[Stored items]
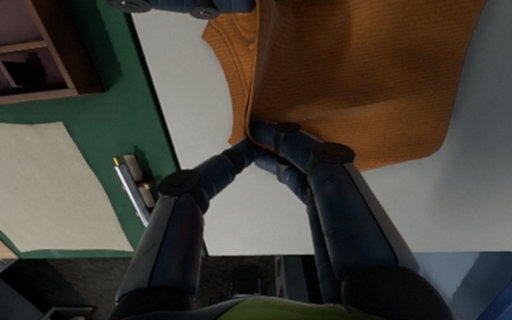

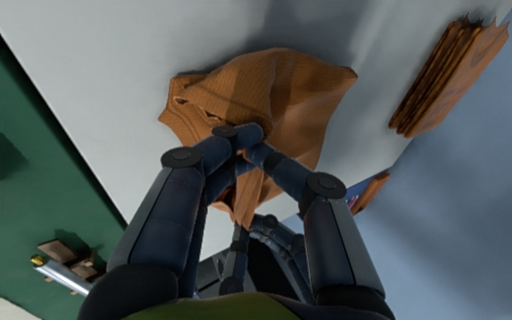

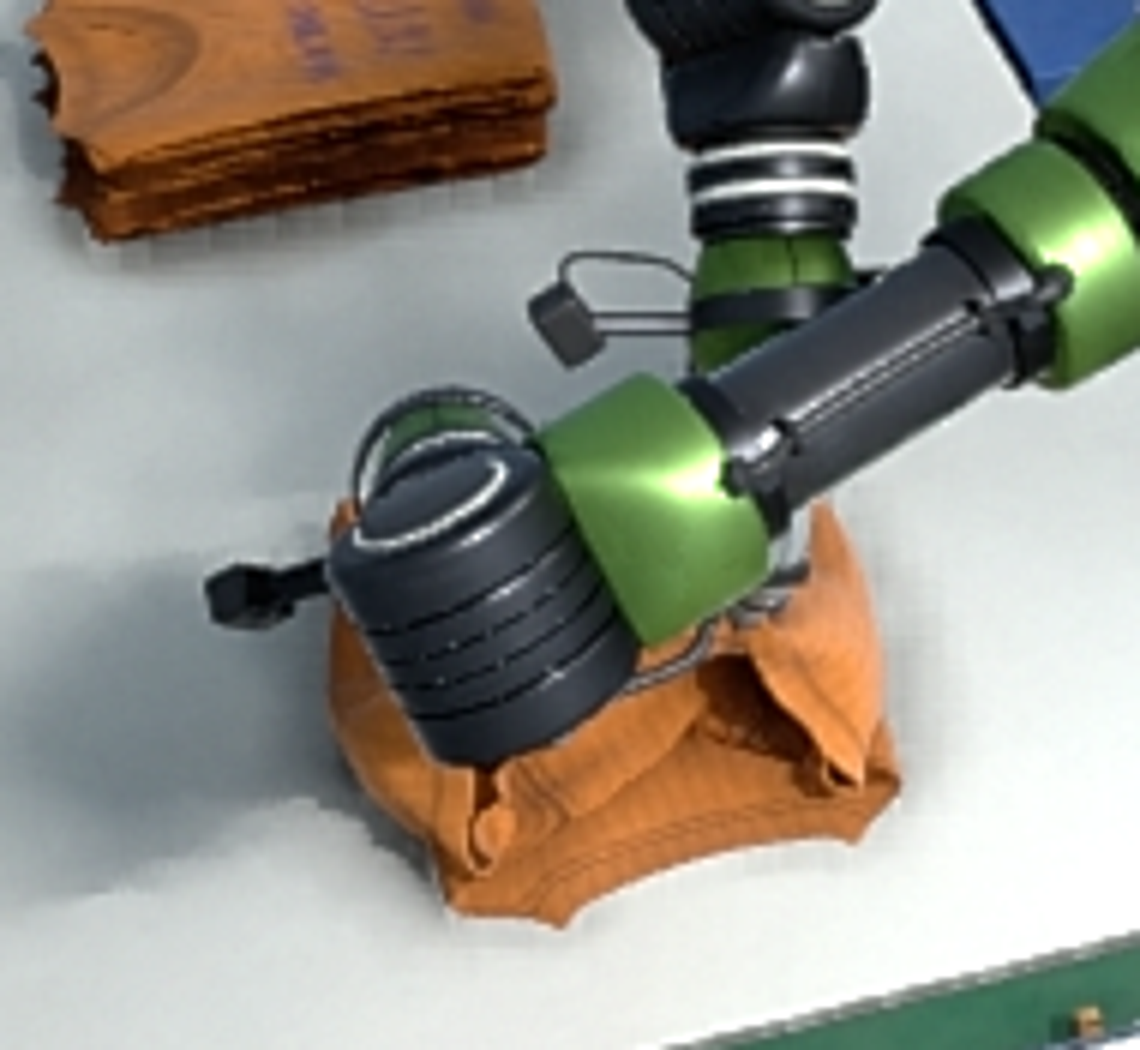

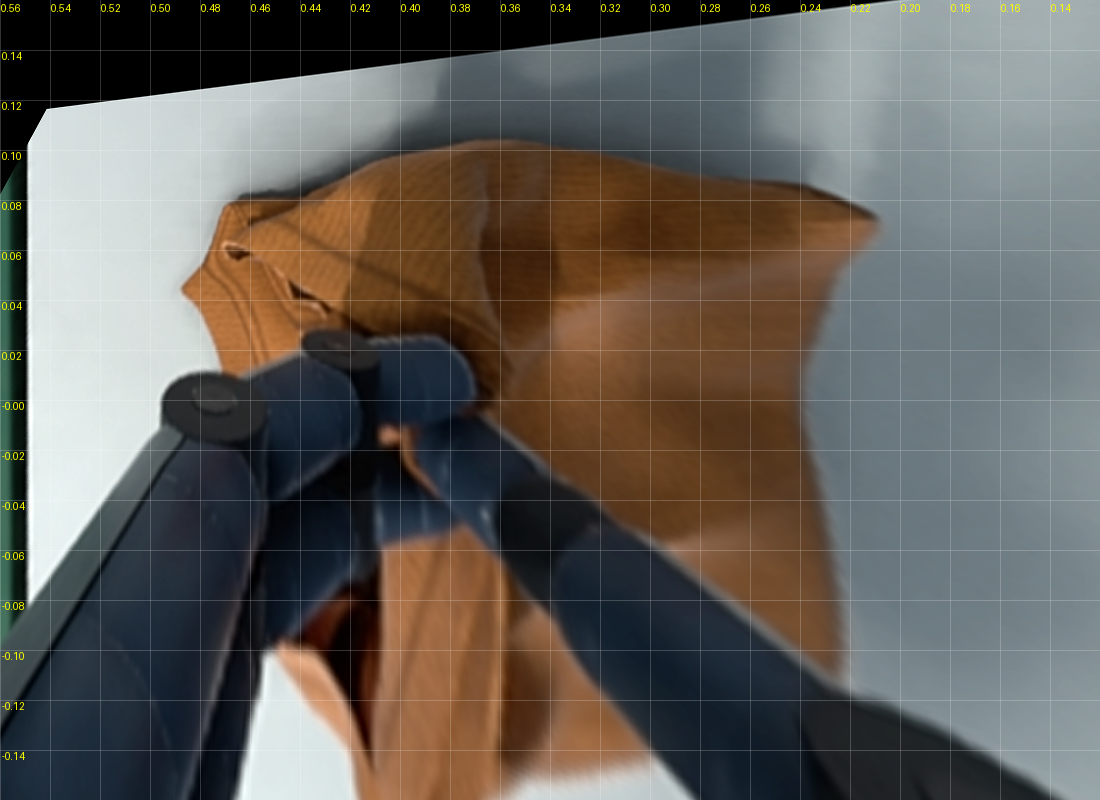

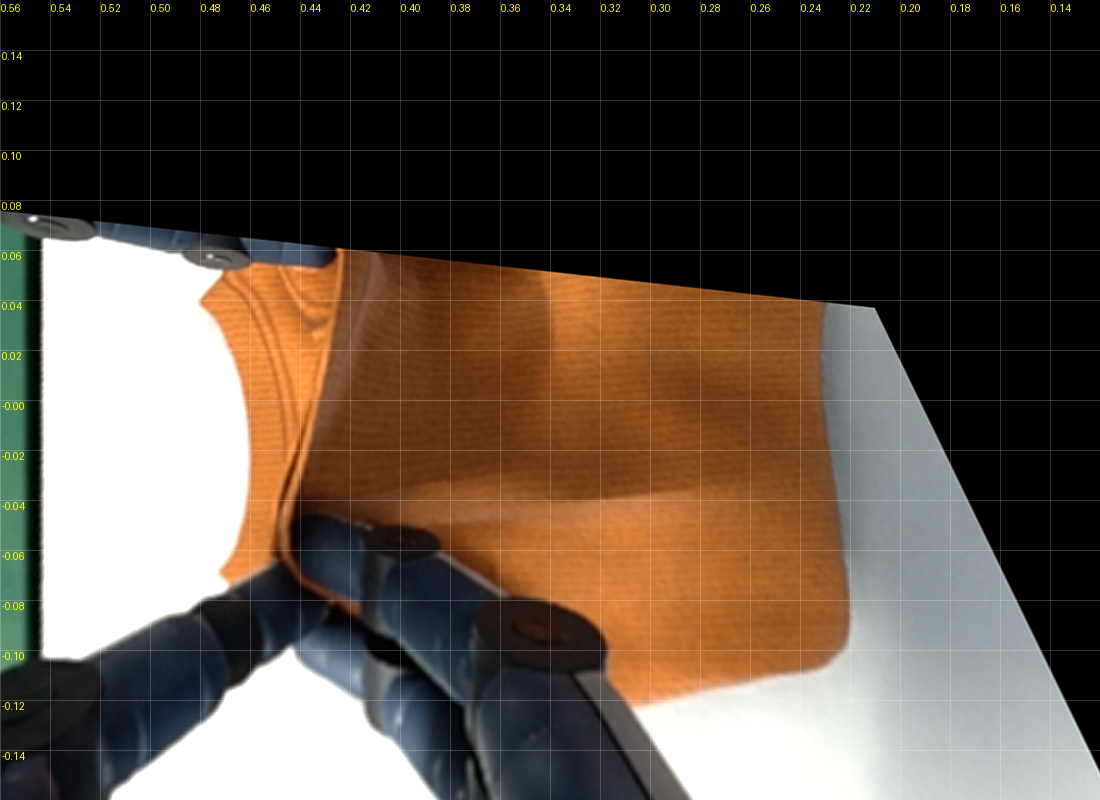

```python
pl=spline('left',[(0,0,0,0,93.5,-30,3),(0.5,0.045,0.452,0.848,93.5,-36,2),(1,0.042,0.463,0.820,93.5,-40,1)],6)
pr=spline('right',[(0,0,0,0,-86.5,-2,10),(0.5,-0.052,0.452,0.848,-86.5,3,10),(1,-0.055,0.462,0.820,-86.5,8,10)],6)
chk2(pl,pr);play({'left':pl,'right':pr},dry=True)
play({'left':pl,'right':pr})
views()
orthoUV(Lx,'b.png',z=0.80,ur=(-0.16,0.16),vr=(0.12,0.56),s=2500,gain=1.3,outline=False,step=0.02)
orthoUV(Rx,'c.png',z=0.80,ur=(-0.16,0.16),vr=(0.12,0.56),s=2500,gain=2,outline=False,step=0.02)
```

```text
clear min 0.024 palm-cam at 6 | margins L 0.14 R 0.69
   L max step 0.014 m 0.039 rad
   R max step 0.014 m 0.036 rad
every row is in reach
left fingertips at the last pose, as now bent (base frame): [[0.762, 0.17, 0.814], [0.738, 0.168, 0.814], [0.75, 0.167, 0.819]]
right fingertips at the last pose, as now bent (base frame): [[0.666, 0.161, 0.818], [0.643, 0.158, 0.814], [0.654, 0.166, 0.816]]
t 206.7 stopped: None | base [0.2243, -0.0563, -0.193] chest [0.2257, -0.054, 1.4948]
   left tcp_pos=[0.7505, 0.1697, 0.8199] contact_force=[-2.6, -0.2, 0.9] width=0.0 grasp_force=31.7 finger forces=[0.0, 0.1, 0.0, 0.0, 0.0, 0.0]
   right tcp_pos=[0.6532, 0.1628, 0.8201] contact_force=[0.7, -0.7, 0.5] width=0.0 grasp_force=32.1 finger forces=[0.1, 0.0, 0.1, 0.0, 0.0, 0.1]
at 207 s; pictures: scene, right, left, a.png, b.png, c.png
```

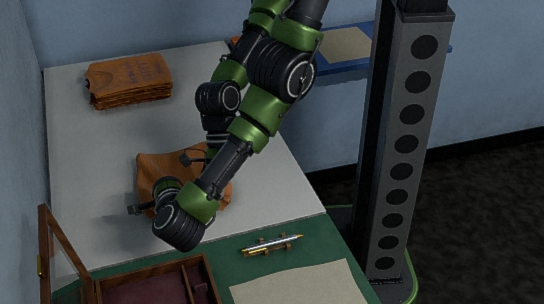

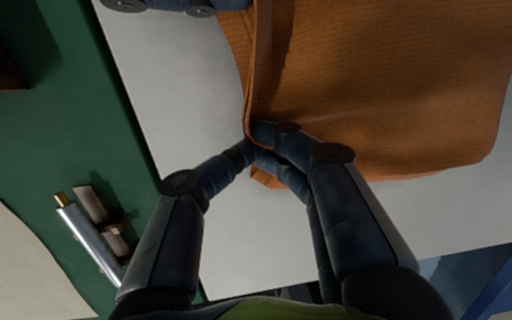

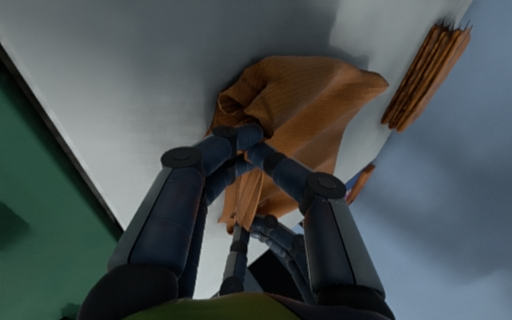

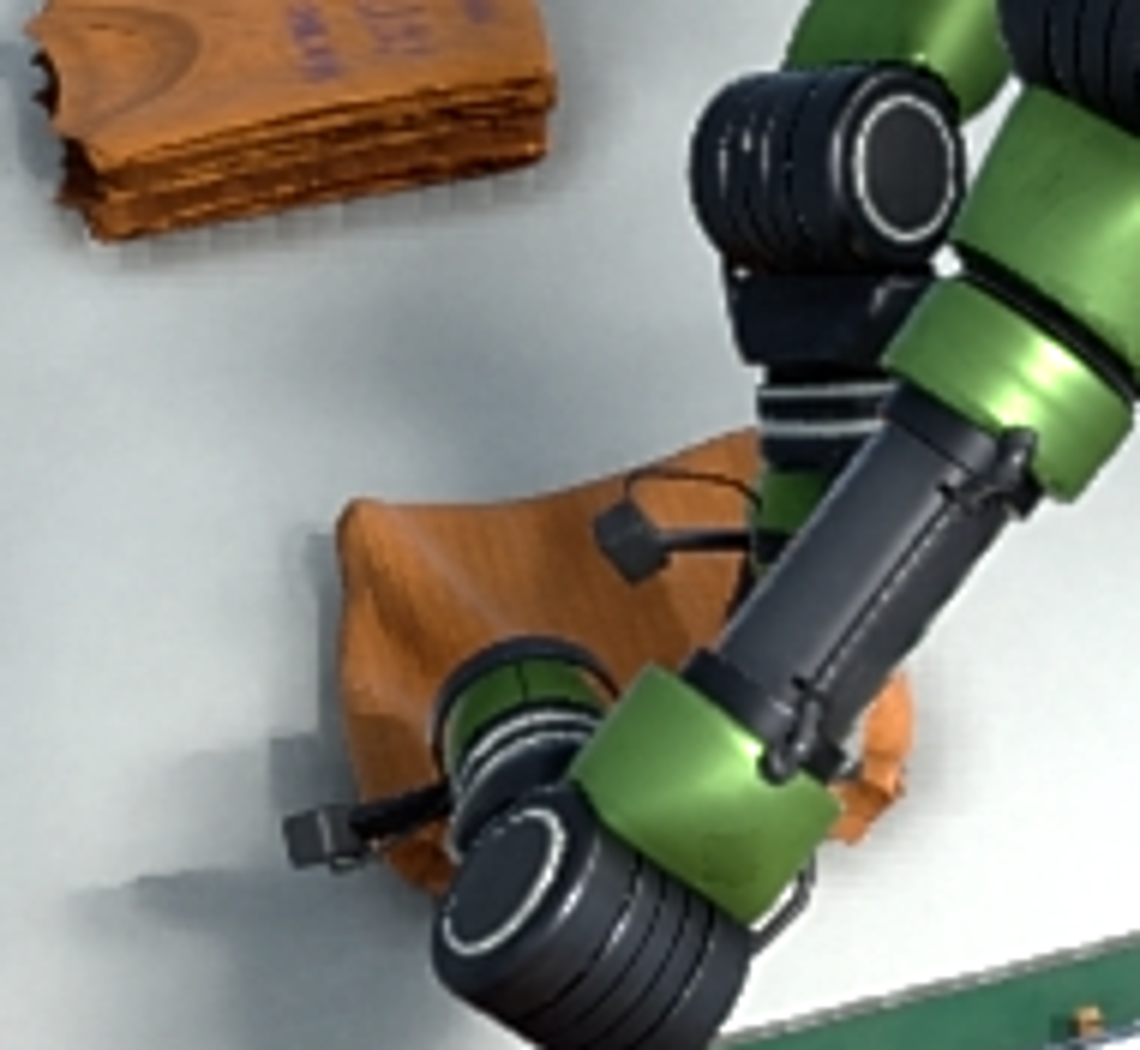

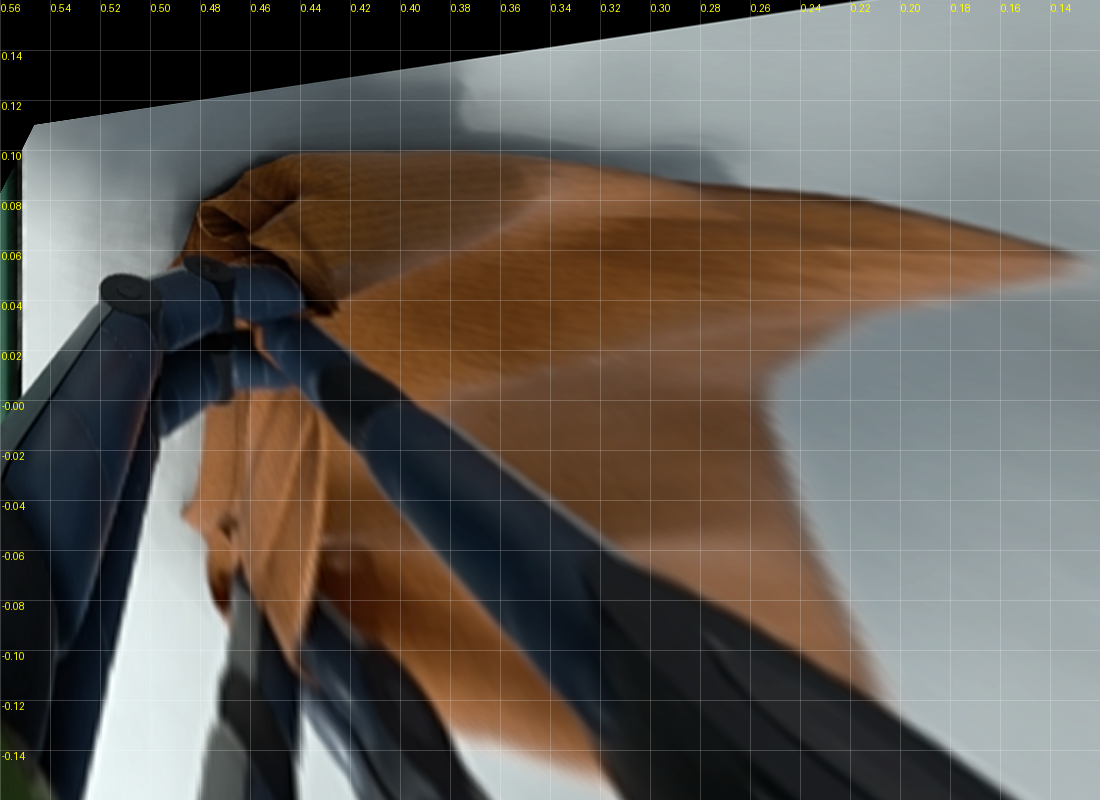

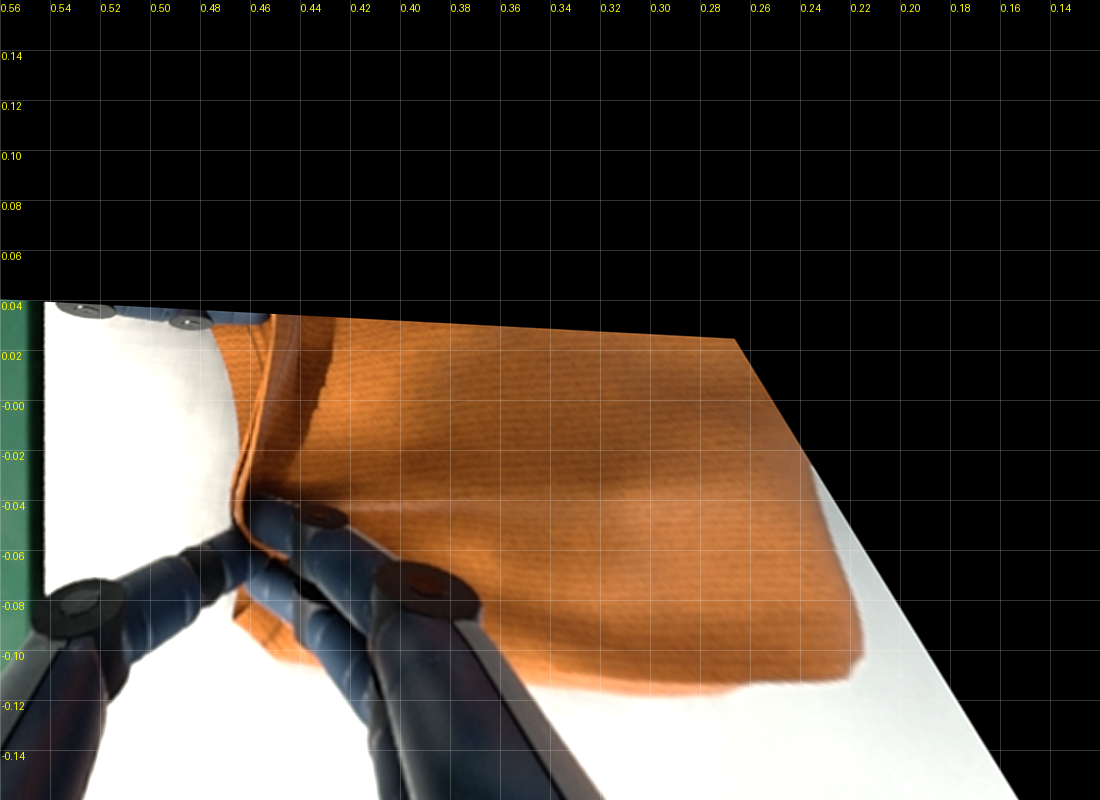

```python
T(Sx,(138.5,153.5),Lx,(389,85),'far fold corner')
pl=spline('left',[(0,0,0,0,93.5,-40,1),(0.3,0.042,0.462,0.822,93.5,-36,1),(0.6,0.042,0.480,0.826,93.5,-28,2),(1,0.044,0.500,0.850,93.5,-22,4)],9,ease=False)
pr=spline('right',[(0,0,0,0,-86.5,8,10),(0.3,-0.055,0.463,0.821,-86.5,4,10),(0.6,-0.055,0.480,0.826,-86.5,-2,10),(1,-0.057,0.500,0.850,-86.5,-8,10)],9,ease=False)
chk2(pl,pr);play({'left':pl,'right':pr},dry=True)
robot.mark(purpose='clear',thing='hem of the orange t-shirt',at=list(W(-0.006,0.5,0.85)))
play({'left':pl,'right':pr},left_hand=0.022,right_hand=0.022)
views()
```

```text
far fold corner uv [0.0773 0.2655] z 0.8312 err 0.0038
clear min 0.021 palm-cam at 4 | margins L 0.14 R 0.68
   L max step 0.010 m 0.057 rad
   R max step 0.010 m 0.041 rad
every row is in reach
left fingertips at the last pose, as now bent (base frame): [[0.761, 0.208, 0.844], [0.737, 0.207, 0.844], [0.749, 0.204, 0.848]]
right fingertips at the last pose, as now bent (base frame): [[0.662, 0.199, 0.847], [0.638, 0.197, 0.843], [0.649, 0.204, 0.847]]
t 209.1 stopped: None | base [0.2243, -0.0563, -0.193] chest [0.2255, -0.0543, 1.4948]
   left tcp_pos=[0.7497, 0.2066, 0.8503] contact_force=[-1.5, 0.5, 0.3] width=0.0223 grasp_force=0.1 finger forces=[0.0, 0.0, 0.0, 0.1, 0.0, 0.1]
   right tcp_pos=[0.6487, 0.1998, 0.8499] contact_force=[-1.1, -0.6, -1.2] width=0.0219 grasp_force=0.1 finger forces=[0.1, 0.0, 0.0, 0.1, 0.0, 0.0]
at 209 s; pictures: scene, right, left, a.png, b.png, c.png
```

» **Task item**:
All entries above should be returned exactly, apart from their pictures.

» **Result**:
```python
pl=spline('left',[(0,0,0,0,93.5,-30,3),(0.5,0.045,0.452,0.848,93.5,-36,2),(1,0.042,0.463,0.820,93.5,-40,1)],6)
pr=spline('right',[(0,0,0,0,-86.5,-2,10),(0.5,-0.052,0.452,0.848,-86.5,3,10),(1,-0.055,0.462,0.820,-86.5,8,10)],6)
chk2(pl,pr);play({'left':pl,'right':pr},dry=True)
play({'left':pl,'right':pr})
views()
orthoUV(Lx,'b.png',z=0.80,ur=(-0.16,0.16),vr=(0.12,0.56),s=2500,gain=1.3,outline=False,step=0.02)
orthoUV(Rx,'c.png',z=0.80,ur=(-0.16,0.16),vr=(0.12,0.56),s=2500,gain=2,outline=False,step=0.02)
```

```text
clear min 0.024 palm-cam at 6 | margins L 0.14 R 0.69
   L max step 0.014 m 0.039 rad
   R max step 0.014 m 0.036 rad
every row is in reach
left fingertips at the last pose, as now bent (base frame): [[0.762, 0.17, 0.814], [0.738, 0.168, 0.814], [0.75, 0.167, 0.819]]
right fingertips at the last pose, as now bent (base frame): [[0.666, 0.161, 0.818], [0.643, 0.158, 0.814], [0.654, 0.166, 0.816]]
t 206.7 stopped: None | base [0.2243, -0.0563, -0.193] chest [0.2257, -0.054, 1.4948]
   left tcp_pos=[0.7505, 0.1697, 0.8199] contact_force=[-2.6, -0.2, 0.9] width=0.0 grasp_force=31.7 finger forces=[0.0, 0.1, 0.0, 0.0, 0.0, 0.0]
   right tcp_pos=[0.6532, 0.1628, 0.8201] contact_force=[0.7, -0.7, 0.5] width=0.0 grasp_force=32.1 finger forces=[0.1, 0.0, 0.1, 0.0, 0.0, 0.1]
at 207 s; pictures: scene, right, left, a.png, b.png, c.png
```







```python
T(Sx,(138.5,153.5),Lx,(389,85),'far fold corner')
pl=spline('left',[(0,0,0,0,93.5,-40,1),(0.3,0.042,0.462,0.822,93.5,-36,1),(0.6,0.042,0.480,0.826,93.5,-28,2),(1,0.044,0.500,0.850,93.5,-22,4)],9,ease=False)
pr=spline('right',[(0,0,0,0,-86.5,8,10),(0.3,-0.055,0.463,0.821,-86.5,4,10),(0.6,-0.055,0.480,0.826,-86.5,-2,10),(1,-0.057,0.500,0.850,-86.5,-8,10)],9,ease=False)
chk2(pl,pr);play({'left':pl,'right':pr},dry=True)
robot.mark(purpose='clear',thing='hem of the orange t-shirt',at=list(W(-0.006,0.5,0.85)))
play({'left':pl,'right':pr},left_hand=0.022,right_hand=0.022)
views()
```

```text
far fold corner uv [0.0773 0.2655] z 0.8312 err 0.0038
clear min 0.021 palm-cam at 4 | margins L 0.14 R 0.68
   L max step 0.010 m 0.057 rad
   R max step 0.010 m 0.041 rad
every row is in reach
left fingertips at the last pose, as now bent (base frame): [[0.761, 0.208, 0.844], [0.737, 0.207, 0.844], [0.749, 0.204, 0.848]]
right fingertips at the last pose, as now bent (base frame): [[0.662, 0.199, 0.847], [0.638, 0.197, 0.843], [0.649, 0.204, 0.847]]
t 209.1 stopped: None | base [0.2243, -0.0563, -0.193] chest [0.2255, -0.0543, 1.4948]
   left tcp_pos=[0.7497, 0.2066, 0.8503] contact_force=[-1.5, 0.5, 0.3] width=0.0223 grasp_force=0.1 finger forces=[0.0, 0.0, 0.0, 0.1, 0.0, 0.1]
   right tcp_pos=[0.6487, 0.1998, 0.8499] contact_force=[-1.1, -0.6, -1.2] width=0.0219 grasp_force=0.1 finger forces=[0.1, 0.0, 0.0, 0.1, 0.0, 0.0]
at 209 s; pictures: scene, right, left, a.png, b.png, c.png
```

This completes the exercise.